行政記録には痕跡がなく、調査機関も動かなかった。

真実は、廃棄と忘却の果て、深い廃トンネルの奥に沈んだまま――


そして今、過去を知らないままの配信者たちが、その場所に足を踏み入れようとしている。

彼らの興味は「都市伝説の検証」だ。

だが、そこに潜んでいるのは、作り物の物語ではなく、現実に変異した“死”そのものだった。



夜羽隧道と3人の配信者

第一章:接続、開始 


「チェック、チェック……OK、マイク入った。サエ、バッテリー確認して」


「フル充電。予備も3つ、バッグに詰めてある」


「トモヤ、ドローンは?」


「GPSつかまった。風もないし、問題なし」


 道の駅の駐車スペース。大型の黒い四輪駆動車の横で、三人は淡々と準備を進めていた。広角カメラの前に立つリーダーは、無線マイクを胸元に固定しながらふと口角を上げた。


「じゃあ、いくぞ。本番回す」


「おう。行こうぜ、今日もクソ地獄の入口へ!」


 助手席のドアを閉めながら、トモヤがカメラにガッツポーズを決める。


 ――人気中堅ホラーチャンネル『ドグマトリオ』。登録者数8千弱。都市伝説、廃墟探訪、超常スポットを専門とする配信グループとして、一部に根強いファンを持つ。

 本日の企画は、ネット上で都市伝説と化した「レイジ」の潜伏地を追う、長編探索シリーズの第二弾。


「どうもー、『ドグマトリオ』 今回も地獄の底まで突撃します。リーダーです」


 ドライバー席のリーダーが、カメラに向かって軽く会釈する。32歳、元登山用品店勤務。配信開始当初からチームを率いる最年長であり、動画編集と情報解析を一手に引き受ける頭脳でもあった。昔、趣味の延長で民間軍事会社の訓練に参加したこともある。
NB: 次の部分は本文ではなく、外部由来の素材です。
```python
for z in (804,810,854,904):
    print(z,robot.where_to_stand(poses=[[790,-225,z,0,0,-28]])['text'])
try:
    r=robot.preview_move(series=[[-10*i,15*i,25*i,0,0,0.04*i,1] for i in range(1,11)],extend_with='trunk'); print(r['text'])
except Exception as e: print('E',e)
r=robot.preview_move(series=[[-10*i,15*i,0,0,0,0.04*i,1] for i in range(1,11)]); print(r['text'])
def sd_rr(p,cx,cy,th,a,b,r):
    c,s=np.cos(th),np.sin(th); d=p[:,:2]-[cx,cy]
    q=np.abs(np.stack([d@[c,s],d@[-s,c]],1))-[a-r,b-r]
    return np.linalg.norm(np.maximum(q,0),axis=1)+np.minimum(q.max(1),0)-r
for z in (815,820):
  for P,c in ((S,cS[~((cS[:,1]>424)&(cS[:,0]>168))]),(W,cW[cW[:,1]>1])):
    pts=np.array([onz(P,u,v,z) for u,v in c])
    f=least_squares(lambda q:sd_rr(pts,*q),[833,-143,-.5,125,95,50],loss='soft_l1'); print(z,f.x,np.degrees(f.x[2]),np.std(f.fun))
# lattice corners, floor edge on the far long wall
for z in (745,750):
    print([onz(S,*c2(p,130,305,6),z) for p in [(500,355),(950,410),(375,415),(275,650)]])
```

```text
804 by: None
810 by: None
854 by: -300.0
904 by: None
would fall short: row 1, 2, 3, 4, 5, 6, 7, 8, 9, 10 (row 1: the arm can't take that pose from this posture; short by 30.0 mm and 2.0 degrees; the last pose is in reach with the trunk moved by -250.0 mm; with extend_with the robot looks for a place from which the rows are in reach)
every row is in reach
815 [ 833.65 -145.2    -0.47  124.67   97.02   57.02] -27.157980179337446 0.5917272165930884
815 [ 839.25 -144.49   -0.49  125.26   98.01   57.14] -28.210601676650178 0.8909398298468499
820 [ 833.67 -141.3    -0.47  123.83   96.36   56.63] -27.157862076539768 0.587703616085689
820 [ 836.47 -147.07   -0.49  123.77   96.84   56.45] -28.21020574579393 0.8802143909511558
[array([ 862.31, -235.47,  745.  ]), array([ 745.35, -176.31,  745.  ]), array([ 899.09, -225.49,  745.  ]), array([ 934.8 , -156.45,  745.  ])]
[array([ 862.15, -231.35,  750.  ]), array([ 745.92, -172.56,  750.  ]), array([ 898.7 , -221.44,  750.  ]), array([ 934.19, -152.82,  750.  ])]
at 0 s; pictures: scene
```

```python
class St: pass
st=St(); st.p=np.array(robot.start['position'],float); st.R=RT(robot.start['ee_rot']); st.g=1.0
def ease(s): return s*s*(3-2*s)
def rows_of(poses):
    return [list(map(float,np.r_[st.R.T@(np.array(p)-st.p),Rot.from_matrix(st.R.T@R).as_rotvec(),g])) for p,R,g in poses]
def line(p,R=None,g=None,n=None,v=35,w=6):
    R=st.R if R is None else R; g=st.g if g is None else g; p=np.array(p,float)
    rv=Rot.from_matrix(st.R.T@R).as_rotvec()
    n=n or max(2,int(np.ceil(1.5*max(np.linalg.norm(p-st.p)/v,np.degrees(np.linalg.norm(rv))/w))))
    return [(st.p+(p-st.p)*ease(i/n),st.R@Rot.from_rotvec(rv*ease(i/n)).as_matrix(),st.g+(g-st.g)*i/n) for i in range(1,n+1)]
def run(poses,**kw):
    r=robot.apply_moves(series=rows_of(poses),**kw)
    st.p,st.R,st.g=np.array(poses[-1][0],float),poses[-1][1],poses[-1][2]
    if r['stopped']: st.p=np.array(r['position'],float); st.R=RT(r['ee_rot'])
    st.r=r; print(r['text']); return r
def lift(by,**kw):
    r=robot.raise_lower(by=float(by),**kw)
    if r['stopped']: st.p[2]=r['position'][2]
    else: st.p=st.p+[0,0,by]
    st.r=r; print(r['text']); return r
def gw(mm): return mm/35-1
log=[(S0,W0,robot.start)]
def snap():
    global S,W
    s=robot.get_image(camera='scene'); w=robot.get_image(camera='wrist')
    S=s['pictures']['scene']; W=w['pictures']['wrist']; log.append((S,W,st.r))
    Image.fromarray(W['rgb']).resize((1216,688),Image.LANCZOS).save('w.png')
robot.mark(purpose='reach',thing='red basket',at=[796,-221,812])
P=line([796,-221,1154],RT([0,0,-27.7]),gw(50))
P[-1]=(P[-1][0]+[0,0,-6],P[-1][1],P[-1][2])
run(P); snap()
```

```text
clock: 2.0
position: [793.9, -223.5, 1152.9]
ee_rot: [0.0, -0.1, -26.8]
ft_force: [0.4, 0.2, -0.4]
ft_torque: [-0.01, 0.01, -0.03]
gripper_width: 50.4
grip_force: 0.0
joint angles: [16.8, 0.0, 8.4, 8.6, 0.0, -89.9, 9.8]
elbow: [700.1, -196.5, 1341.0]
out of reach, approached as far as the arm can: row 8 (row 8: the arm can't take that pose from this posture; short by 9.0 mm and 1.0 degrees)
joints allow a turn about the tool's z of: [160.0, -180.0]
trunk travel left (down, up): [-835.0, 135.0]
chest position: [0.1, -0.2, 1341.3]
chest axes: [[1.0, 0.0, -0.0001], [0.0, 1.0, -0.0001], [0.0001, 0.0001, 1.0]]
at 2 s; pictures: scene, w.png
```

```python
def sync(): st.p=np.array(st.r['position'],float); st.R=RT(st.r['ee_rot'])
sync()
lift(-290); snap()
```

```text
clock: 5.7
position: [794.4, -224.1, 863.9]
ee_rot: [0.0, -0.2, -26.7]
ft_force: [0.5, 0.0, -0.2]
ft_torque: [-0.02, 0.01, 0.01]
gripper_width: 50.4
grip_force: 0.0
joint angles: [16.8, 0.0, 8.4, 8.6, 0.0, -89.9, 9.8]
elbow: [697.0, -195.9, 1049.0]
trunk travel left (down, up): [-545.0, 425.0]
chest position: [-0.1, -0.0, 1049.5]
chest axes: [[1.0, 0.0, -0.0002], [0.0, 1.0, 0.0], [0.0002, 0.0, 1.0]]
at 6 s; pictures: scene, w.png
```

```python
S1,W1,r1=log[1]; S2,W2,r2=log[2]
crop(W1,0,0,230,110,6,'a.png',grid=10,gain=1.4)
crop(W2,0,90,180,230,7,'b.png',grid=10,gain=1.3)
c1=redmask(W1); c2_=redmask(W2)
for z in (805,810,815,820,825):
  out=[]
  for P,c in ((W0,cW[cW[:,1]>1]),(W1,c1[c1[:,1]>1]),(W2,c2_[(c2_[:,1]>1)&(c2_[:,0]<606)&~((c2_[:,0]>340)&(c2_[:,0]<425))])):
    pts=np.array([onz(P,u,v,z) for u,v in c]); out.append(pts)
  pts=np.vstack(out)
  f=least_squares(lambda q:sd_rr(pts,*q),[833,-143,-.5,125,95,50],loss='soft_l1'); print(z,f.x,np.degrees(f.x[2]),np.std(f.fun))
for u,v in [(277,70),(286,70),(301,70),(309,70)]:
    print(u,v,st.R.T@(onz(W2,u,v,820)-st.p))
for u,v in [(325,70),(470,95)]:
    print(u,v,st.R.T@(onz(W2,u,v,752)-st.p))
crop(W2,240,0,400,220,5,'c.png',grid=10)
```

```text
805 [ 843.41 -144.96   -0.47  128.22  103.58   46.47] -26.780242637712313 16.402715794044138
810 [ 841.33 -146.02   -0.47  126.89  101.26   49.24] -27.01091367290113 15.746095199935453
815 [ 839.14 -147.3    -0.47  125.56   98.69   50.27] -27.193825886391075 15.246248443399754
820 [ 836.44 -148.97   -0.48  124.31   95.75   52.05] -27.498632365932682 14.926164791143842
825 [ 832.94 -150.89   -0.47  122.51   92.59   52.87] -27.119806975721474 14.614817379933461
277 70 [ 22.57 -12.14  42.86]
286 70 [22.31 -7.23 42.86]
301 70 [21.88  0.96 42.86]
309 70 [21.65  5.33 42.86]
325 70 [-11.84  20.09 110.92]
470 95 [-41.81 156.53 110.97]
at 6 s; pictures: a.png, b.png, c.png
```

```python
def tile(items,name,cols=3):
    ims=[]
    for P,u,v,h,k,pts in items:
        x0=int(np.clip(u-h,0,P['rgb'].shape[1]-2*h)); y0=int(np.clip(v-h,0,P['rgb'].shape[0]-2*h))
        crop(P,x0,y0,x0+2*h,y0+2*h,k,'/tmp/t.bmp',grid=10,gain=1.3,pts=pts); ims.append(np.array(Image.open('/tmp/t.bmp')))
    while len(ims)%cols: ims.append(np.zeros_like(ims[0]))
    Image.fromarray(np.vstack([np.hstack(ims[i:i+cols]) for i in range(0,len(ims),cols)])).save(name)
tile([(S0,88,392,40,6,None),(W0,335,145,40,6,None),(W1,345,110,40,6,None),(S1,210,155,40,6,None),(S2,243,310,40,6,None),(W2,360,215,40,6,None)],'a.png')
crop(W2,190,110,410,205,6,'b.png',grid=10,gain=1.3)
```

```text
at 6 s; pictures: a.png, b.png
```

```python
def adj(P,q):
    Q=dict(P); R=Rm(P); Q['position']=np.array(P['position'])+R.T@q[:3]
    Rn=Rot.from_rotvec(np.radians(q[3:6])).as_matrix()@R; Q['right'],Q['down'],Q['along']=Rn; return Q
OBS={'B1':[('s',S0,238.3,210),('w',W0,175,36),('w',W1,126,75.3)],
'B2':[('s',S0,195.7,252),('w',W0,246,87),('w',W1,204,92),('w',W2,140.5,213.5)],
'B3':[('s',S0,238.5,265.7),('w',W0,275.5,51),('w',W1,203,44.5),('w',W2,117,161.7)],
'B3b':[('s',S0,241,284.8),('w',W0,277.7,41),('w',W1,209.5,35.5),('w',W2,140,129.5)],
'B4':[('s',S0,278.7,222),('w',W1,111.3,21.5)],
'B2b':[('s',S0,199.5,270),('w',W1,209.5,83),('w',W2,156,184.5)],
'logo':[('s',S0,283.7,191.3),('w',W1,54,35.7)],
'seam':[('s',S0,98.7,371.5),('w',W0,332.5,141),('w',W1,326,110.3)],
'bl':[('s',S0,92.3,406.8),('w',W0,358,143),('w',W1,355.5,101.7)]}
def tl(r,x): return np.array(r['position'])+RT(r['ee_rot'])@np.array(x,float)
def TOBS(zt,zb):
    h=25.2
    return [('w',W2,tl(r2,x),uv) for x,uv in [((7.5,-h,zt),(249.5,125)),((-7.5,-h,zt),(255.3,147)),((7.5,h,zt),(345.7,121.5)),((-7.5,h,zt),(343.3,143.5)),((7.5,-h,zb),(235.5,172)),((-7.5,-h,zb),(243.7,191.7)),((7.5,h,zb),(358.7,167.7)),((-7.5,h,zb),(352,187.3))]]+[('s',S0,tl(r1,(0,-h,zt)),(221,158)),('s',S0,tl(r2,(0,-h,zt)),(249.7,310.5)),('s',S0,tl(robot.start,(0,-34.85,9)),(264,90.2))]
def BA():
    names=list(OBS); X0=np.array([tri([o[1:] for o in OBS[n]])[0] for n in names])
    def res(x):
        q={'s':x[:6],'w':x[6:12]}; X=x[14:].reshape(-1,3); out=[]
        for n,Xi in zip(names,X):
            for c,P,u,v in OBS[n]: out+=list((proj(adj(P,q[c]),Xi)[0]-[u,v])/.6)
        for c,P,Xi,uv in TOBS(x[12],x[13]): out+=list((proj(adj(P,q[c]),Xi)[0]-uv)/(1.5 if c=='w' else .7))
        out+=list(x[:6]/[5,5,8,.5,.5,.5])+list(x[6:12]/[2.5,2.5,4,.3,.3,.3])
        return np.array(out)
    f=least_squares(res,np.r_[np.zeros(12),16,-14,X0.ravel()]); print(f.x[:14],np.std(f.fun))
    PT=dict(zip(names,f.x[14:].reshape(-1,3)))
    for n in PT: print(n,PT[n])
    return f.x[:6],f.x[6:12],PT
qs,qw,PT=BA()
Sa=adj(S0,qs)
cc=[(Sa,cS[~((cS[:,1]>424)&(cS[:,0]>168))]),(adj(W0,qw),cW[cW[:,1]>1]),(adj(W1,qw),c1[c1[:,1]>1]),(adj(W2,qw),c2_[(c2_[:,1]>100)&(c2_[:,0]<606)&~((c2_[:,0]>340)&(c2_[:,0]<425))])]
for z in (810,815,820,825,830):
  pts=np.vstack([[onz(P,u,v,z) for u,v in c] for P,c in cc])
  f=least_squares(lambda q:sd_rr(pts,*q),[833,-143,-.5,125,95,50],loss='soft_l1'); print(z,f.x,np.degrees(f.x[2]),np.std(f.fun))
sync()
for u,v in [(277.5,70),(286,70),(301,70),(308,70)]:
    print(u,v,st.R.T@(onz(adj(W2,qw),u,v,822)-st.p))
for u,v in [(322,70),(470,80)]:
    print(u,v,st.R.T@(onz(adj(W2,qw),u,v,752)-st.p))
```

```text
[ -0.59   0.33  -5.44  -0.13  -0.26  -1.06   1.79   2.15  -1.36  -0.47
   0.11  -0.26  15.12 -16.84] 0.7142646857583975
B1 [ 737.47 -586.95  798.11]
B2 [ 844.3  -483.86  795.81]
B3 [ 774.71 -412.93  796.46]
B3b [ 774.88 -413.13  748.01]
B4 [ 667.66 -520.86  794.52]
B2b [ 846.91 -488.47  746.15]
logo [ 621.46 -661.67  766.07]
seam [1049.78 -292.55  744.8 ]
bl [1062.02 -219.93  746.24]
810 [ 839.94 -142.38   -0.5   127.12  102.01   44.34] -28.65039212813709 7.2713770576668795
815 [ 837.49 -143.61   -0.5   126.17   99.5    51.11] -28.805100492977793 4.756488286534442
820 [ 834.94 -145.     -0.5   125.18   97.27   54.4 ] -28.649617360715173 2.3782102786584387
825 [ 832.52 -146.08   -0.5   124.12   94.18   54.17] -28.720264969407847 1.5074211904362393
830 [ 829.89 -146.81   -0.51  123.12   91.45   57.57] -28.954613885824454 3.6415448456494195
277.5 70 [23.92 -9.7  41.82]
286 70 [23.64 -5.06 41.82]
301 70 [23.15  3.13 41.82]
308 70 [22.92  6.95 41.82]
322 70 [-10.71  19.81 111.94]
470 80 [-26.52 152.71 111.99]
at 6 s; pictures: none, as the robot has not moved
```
「目的地は、通称“夜羽隧道”(よるはずいどう)。場所は非公開で地図にも無い。ですが視聴者から寄せられた複数の証言、事件記録、匿名掲示板の投稿から“あの逃亡犯レイジ”が一定期間潜伏していた可能性があると判断し、今回はここを選びました」


 リーダーの語り口は冷静で、どこかドキュメンタリーのナレーションのようでもある。視聴者のコメントがチャット欄に続々と流れる。


《ついに来たか!》《このシリーズ好き》《レイジって死亡してないの?》《リーダーの声落ち着く》《サエちゃん怖がるの期待してるw》


「はーい、サエでーす。今日も怖がる担当がんばります……」


 後部座席からサエが半分冗談めかして手を振る。26歳、元舞台女優。声の通りが良く、配信では実況・ナレーションを任されることが多い。近年は別名義でVチューバー活動も始めていたが、登録者数は微増程度にとどまっている。


「この前の廃ホテル回、もうコメント欄荒れまくってたよ。『サエちゃん泣くの早すぎ』とか」


「だってさぁ、部屋の奥に白い影が――って言っても、編集でカットされてたじゃん!」


「リアクションが過剰だって言われるけど、それがウケてるからなー」


 口を挟むのは、助手席のトモヤ。巨体の26歳、元フリーターでジム通いが日課。ドローンやカメラ機材の操作に長けており、現場では「機材馬鹿」と揶揄されることもあるが、体力面では誰よりも頼りになる。


「トモヤ、前回の炭鉱の立坑でドローン落としかけたとき、泣きそうになってたよな」


「いや、マジであれ高かったんだって。保険きかなかったら破産よマジで」


「でも、あの時の映像、逆にバズったから結果オーライでしょ」


 会話のテンポは、いつもの調子だ。三人はすでに10か所以上の“曰く付きスポット”を訪れ、噂の検証を繰り返してきた。

 撮れ高が無くても、それを成立させる編集力と語り口の巧さが『ドグマトリオ』の強みでもあった。